キャッスレス使っていますか?
1. 広がった選択肢
PayPayの登場後、日本でのQRコード決済の選択肢が一気に広がり、PayPay、楽天ペイ、d払い、LINEPay、メルペイ、auPAYなどが主力プレイヤーになりました。
中国でのキャッシュレスの普及率の驚異的な高さは皆さんもご存じの通りですが、QRコード決済(スマホ決済の方がピンときますね)の登場とコロナ禍によって、日本でもキャッシュレス化が進んできています。
とはいえまだまだ利用率は低く、国では2025年6月前に4割、将来的には80%を目指すとしています。この実現に向けてポイント還元事業が進められたのですが、個人的にはコロナ禍の方が普及推進に寄与したのではないかと思っています。
2. 利用場面の変化
キャッシュレスのシェアを金額面で見るとクレジットの割合が圧倒的に多いのですが、金額面のシェアだけを見ていると、実際の姿が分かりません。
経産省のポイント還元事業の効果分析では、少額決済でのキャッシュレスの浸透がその効果の一つとして上げられています。
日本では現金主義が強く、高額の支払いの時はクレジットカードを使うこともあるという人が多かったと思います。
米国に出張した時に当初びっくりしたのは、ドラッグストアでの少額の支払いでもクレジットカードを使うことが当たり前になっていたことでした。私も当初は現金で払うことが多かったのですが、小銭がたまることに閉口して、クレジットで払うことが増えました。少額でも使うことになった背景としては、クレジットカードのIC化が進んだこともあると思います。買う方も店員側もおかげで手間が大幅に削減されました。
中国では屋台でも現金で払えなくなったのは有名な話ですね。100円、200円の支払いでもスマホ決済でなければ買い物ができない状況になっています。

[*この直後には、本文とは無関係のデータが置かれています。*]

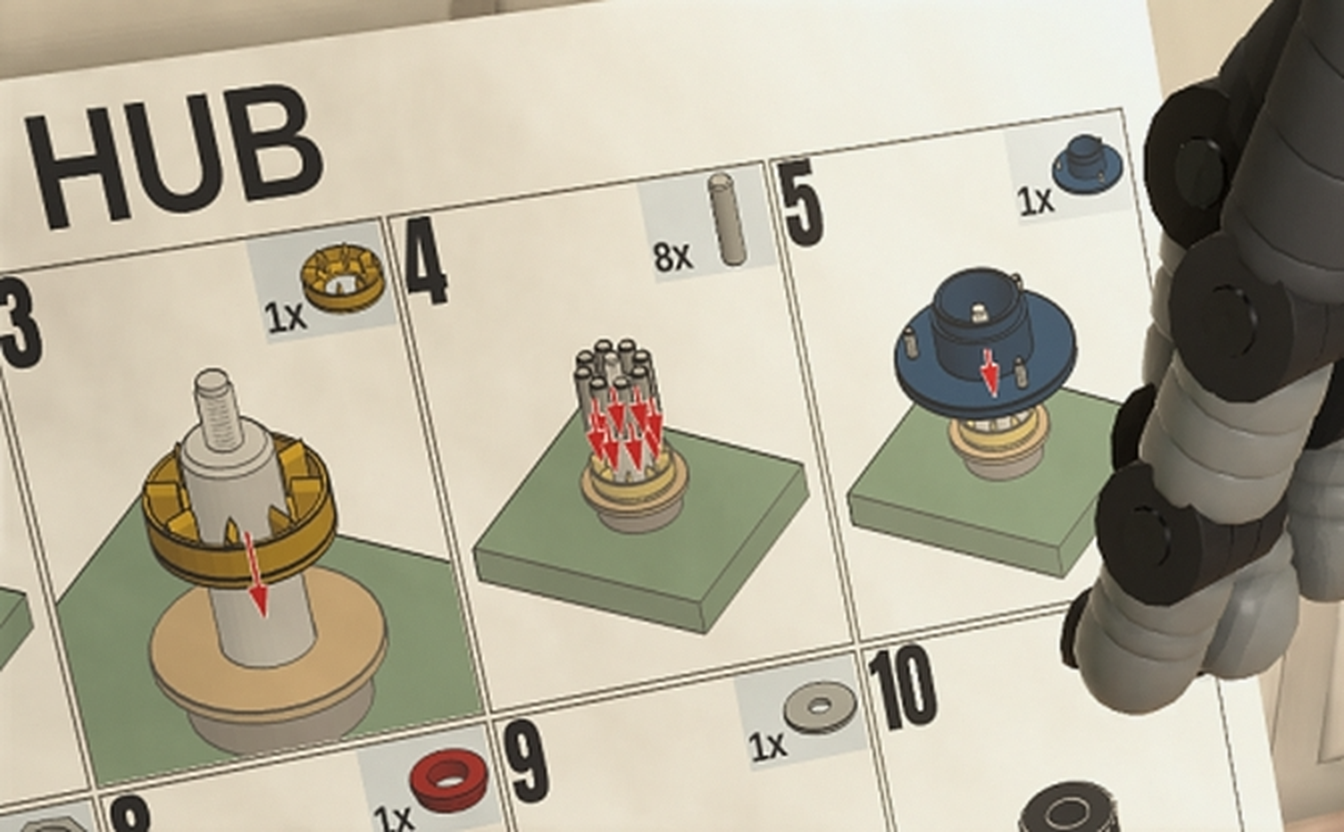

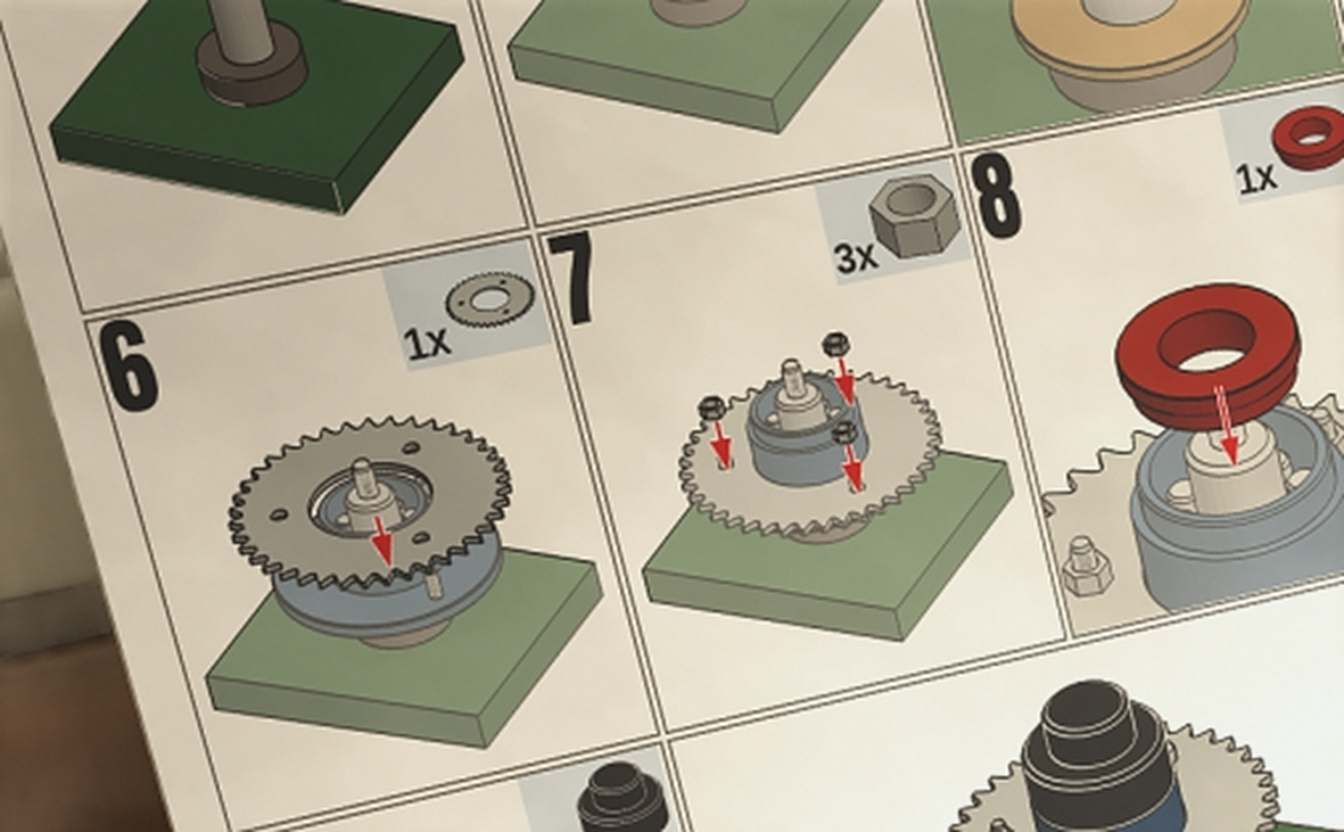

日本でもQRコード決済が利用できる店舗の普及により、同様に少額での決済に使うことが急速に増えてきました。交通系ICカードで少額決済を使うこともあったのですが、京阪神だとPiTaPaが使えるところが少ないので使う機会があまりなかった様に思います。
ところがコンビニやスーパーでQR決済が使えるところが増え、コロナ禍もあって日常の支払いでスマホ決済を使う方が多くなりました。私自身、日本での少額の支払いにクレジットカードを使うことはまだ抵抗があるのですが、スマホ決済は日常的に使うようになりました。一度使いだすと小銭に悩まされることも減り、だんだん財布出すのが億劫になってきています。ポイントはあまり意識しなくなっていることにも気づきます。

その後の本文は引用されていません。